The story centers around Alex Meier, a German-born Jew who escaped the Nazis for America, where he has built a successful career as a writer. But he has run afoul of the McCarthy hearings. To put it right, he makes a devil’s bargain with the CIA. The story begins with Meier’s arrival in Berlin under the pretense of having walked away from a corrupt America. He plays the role of an exiled native son, excited to be “home” to lend his artistic talents in the building of new, Fascist-free German society and culture.
Alex is not the only cultural worker who has left the West and returned to the homeland. Bertold Breht is the most re-known amongst a busy, formerly ex-pat, community of film makers, radio people, actors, painters, architects, literary publishers and other writers. They, more than any of “new Germany” believers, are increasingly shocked and numbed by the Party’s constant quest for “purity” and the paranoid system put in place to achieve it.
As a respected writer, Alex Meier receives a special welcome back, replete with adulation and privileges. But he has come to gather information – anything that might help expose and discredit the real Soviet regime. In this Alex is an amateur, but not for long. The story concerns his quick, dirty education as he enacts a desperate plan to secret some old friends who never left, and himself, back out to the West.

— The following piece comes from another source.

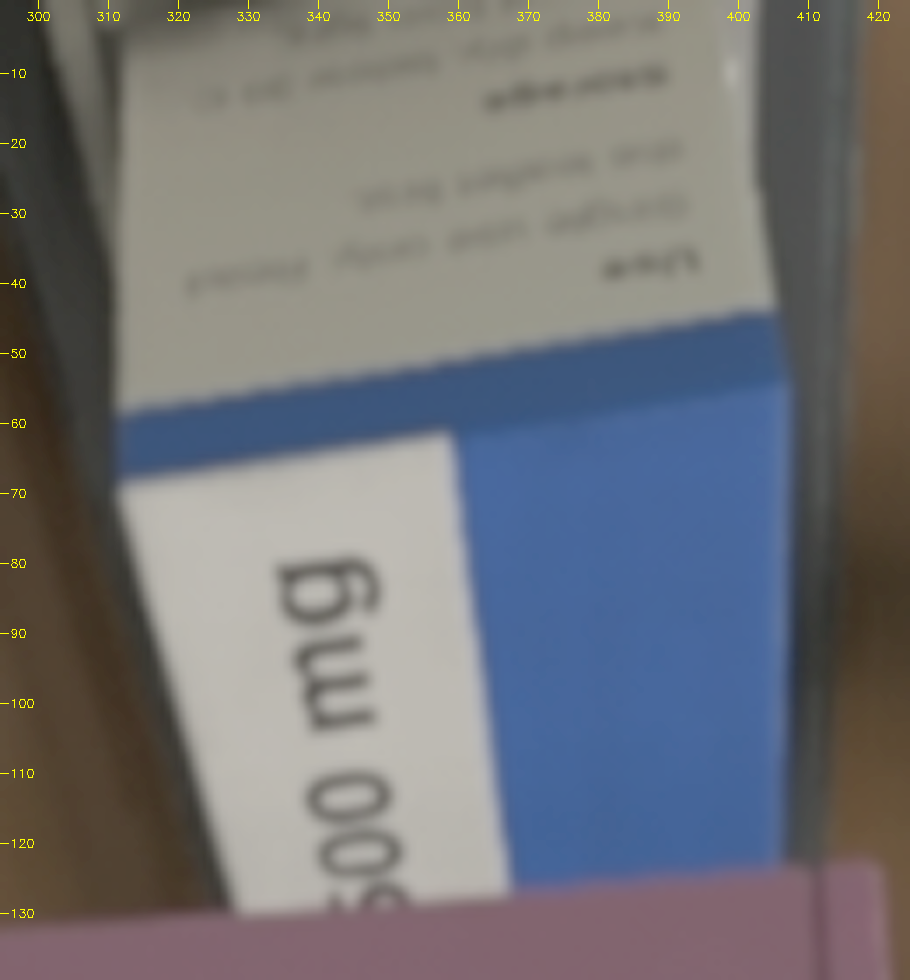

There’s a paradox in Leaving Berlin. The story is mostly people talking - so much dialogue in as characters duck and feint, to gain advantage or keep themselves safe. Yet this is one of the most exciting books I’ve read in a long time. There are action scenes and they are vivid. But it is the never-ending, always suspicious, self-positioning talk that renders the action scenes bang-on.
Before you get to the guts of the story, Kanon brings you in with the most beautiful descriptive writing. I have only read two of his books: one based in Istanbul, and this one based in Berlin. I admire his ability to bring a place – and a time – to life.
5 stars. At school we learned about Edger Allan Poe’s theories and rules for literary impact: the right words, at the right rhythm, in the right place. Poe’s rules are timeless. For impact, Leaving Berlin is almost perfect.